The peacock’s crown is not for everyone ~ Yoruba Proverb
O foolish Galatians! Who has bewitched you that you should not obey the truth, before whose eyes Jesus Christ was clearly portrayed among you as crucified? Galatians 3:1 (New King James Version)
When Apostle Paul wrote the above scripture, he was addressing the people of Galatia, so his message was specific. And in calling them foolish, he didn’t mean it as an insult in the English sense of the word, but rather, that they had the capacity to think but failed to do so, or use their power of perception.
As the country burns, the southern part is fixated with how to entrench a former governor who runs his state on a patronage system, with extractive economic and political institutions, and maintains the use of thugs to cling to power like a mafia lord. Another part of the south is concerned with how to produce a president from its region as an atonement for the civil war, in a way, trying to cling to the ‘One Nigeria’ mantra. Already, the former governor who has strategically placed stooges as governors across the country, has his posters decorating Lagos. It is a fixation on power for a seeming sacrifice that was made in 2015 out of the need to inch closer to the presidency.
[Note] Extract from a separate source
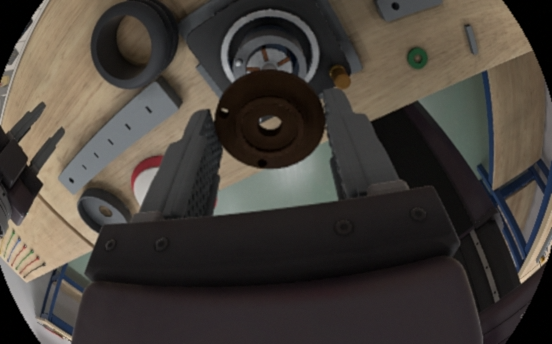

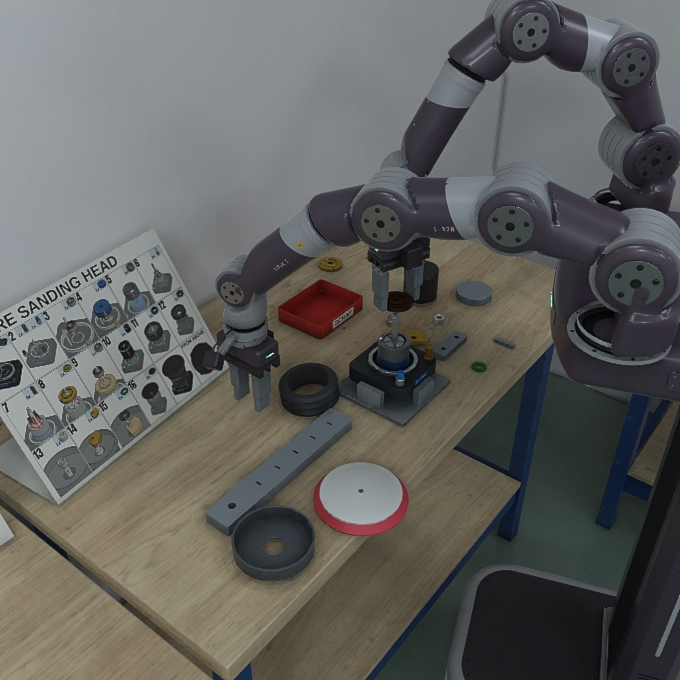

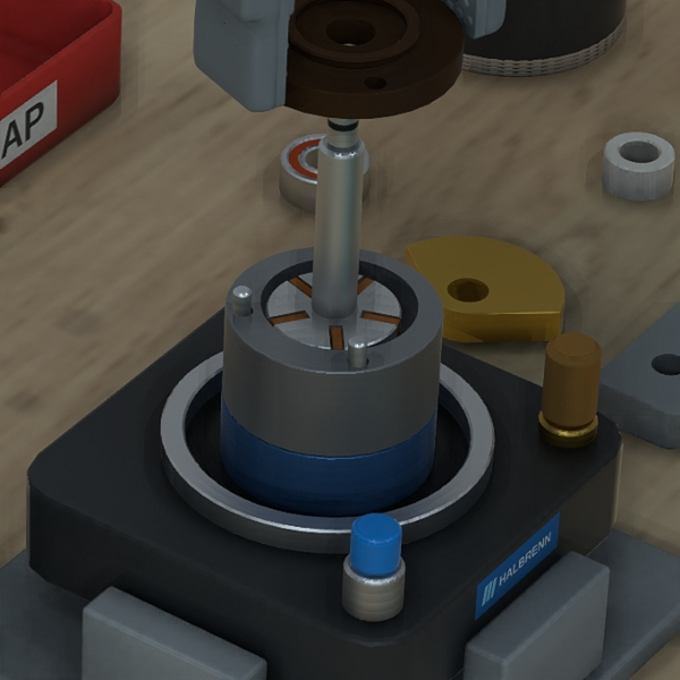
When the former Action Congress of Nigeria (ACN) joined forces with the Congress for Progressive Change (CPC), it was with the hope that the baton of power would be secured for 2023. After helping to secure the presidency for General Muhammadu Buhari after his hat-trick failure. What Bourdillon failed to calculate, like most southern counterparts, was two things: Buhari could decide to support someone else, or there could be no country to govern in 2023. Either way, it could be a route to June 12, 1993, when the country’s democratic process to a civilian government was truncated, and the south suffered a loss it still painfully remembers.
The political ignorance of those in southern part of the country extends to the church. And the church is one of the biggest culprits of the current state the country has found itself in. One must however note, the Christians in the north are radically aware, politically, of their place in this country. Churches like the Church of Christ in Nigeria (COCIN), the Evangelical Church of West Africa (ECWA) and other indigenous churches have bore the brunt of the decisions various General Overseers have made.
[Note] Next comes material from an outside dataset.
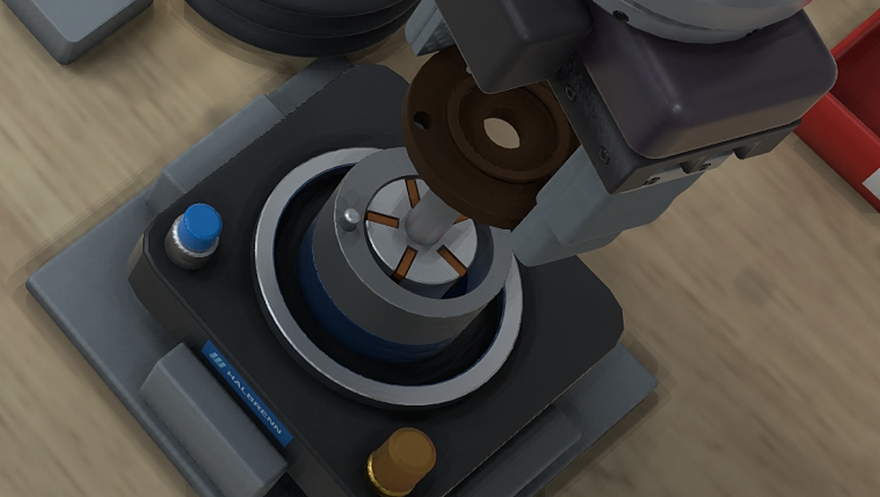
If the Muslims from the south think they are exempted, they are wrong. In fact, in their ignorance, when they try to lay claim to a similar religion to those from the ruling elite in the north, they fail to take into consideration the fact that the intersection of ethnicity and perceived pureness of Islam separates them both.
David Hundeyin, a brilliant Nigerian journalist summarized the relationship between the Southern Muslims and Northern Muslims in a series of tweets. The tweets were screenshots of a paper written by Saheed Ahmad Rufai who relied on primary sources and highlighted the formation of the Nigerian Supreme Council for Islamic Affairs in 1973.
All “principal offices of the Council were also reserved for the northern part of the country”, and the position of the National Legal Adviser was created “as a compensation or consolation for the Southern Muslims.”
Despite Alhaji Moshood Abiola being the Vice President-General of the Council, there was little or no effort done to get him out of prison or get him his mandate as President of Nigeria.
Hundeyin noted, “The Sultan of Sokoto was releasing media statements supporting the annulment of the June 12 election while assuring MKO that he didn’t know who issued the statements in his name lol. MKO went to prison and they didn’t. And then he died.”
When crises takes over certain parts of the northern part of the country as it usually does, many times, the Yoruba Muslims think of themselves exempted from the crises. And many times, they find themselves victims of the crises.
To be a Nigerian is first and foremost to be highly aware of who you are and your place in the society. The majority of southern Nigeria is unaware of who they are in the Nigerian society. They are also highly unaware of how Nigeria itself works and who Nigeria works for.
There is a huge distinction between the pastor in the north who has to be militant, sometimes have a pump action hidden somewhere and who has seen members killed because of their faith; as compared to the southern prosperity thumping pastor who exists in a bubble of what Nigeria is. The dysfunction of Nigeria is yet to be felt by the majority of the middle class and faith leaders in the south and this explains why Pastor Poju Oyemade, the Convener of The Platform Nigeria, an event designed to discuss national development within Nigeria, fails to see why a boycott for the event trended on social media.
The hashtag #BoycottThePlatform seemed to me a realisation for once, thanks to the efforts of the likes of Hundeyin, that the southern Nigerian youth was starting to be aware of their role and place in Nigeria. Those from the South South whose villages have been sacked by the Nigerian Army would easily understand what it means to be a minority in Nigeria. But those in Lagos, who sit in a bubble of economic growth and highfalutin speeches laced with lyrical suffixes of -ire, will always preach one Nigeria and governance when it is clear those concepts fail to apply to Nigeria’s current state. How difficult is it not to see the southern Nigerian as ignorant?
When Buhari failed to relieve the Minister of Communications and Digital Economy, Isa Ali Pantami, from his position, a veil was slightly removed from the eyes of many southern youths. However, the southern elite who had supported Buhari in 2015, will be the same ones who will support who ever will succeed him in 2023 all things being equal. When the power they seek eludes them, the masses won’t protest as they did in 1993.
It is interesting to note, that the race to 2023 is more of a conversation starter in the south, than the economic and security state of the country that is slipping into chaos. If the civil war has taught us anything, it should be to identify the drum beats of war. When a country is in a state of war as Nigeria currently is in, elections are the last discussions that should be on the table. If Southern politicians and religious leaders were smart, their focus would be on getting economic policies that work for their people. But alas, here we are O ye foolish Southern Nigerians!